I would say that he is curious and only wants to see for curiosity. Just be honest with him and try to answer and explain answers to him. I think this is perfectly normal. He looks up to you and trusts you with his personal questions. I have done similar things with my cousins. Both male and female.

These are both good answers. He seems curious and at 12 weren't we all in one way or another? As for showing him he is just asking for comparison I would think. I asked my older brothers and they did show me. Had a cousin that was 9 ask us and it was a definite NO at that age, but 12 is different and I think safe to talk to him about.

Tpyro
December 9th, 2016, 10:22 AM
Hey, i say help and talk with him. We all know how hard puberty can be. Scary times and lots of questions, so if he is comfortable talking with you and asking about things talk with him. I had same situation and i think talking and telling the truth is better then getting questions answered from street talk or parents that are to scared to talk and use less words to explain. Dont be scared talk to him.

Zachary G
December 9th, 2016, 01:36 PM
Well I'd be careful. Not sure how old you are, but he's 12. He's also curious, so answer his questions in a matter of fact way and only with what you are comfortable with. You don't want to get yourself into trouble.

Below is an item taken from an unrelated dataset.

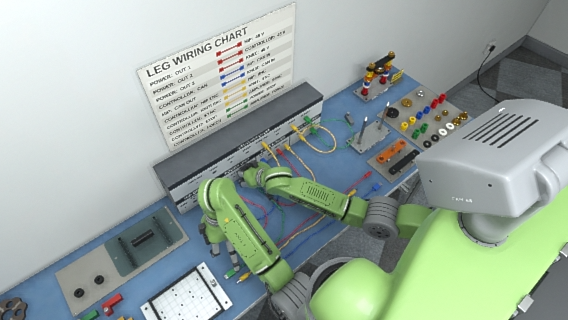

I agree. Do what you feel comfortable with, but be mindful of his age so you dont get yourself in trouble. It seems there is a level of trust and respect there, so be the good cousin and answer his questions as best you can, and if you dont know, then tell him youd be glad to look it up for him and get back to him on it.

jake1214
December 9th, 2016, 07:14 PM
It's probably better if someone close to him tells him facts, instead of him hearing stuff that's wrong.

Coolteenboy
April 3rd, 2017, 07:46 PM
Hes curious and maybe ur the only one he feels
free to ask u bout stuff-ask him if he has any
questions concerning his body he needs to talk
bout u will answer but b honest with him-as for
showing if u r comfortable with it then show him.

Yup. This sez it all.
Go for it, sounds like ure cuz needs some honest, worthwhile advice!

niklas
April 4th, 2017, 03:30 PM
i guess it'll all depend on how comfortable you are with showing or discussing sex stuff with your cousin, it sounds like he's comfortable enough asking you questions so maybe he looks up to you a bit? i'd say only take things as far as your comfortable

Atlantis
April 4th, 2017, 03:31 PM
Yup. This sez it all.
Go for it, sounds like ure cuz needs some honest, worthwhile advice!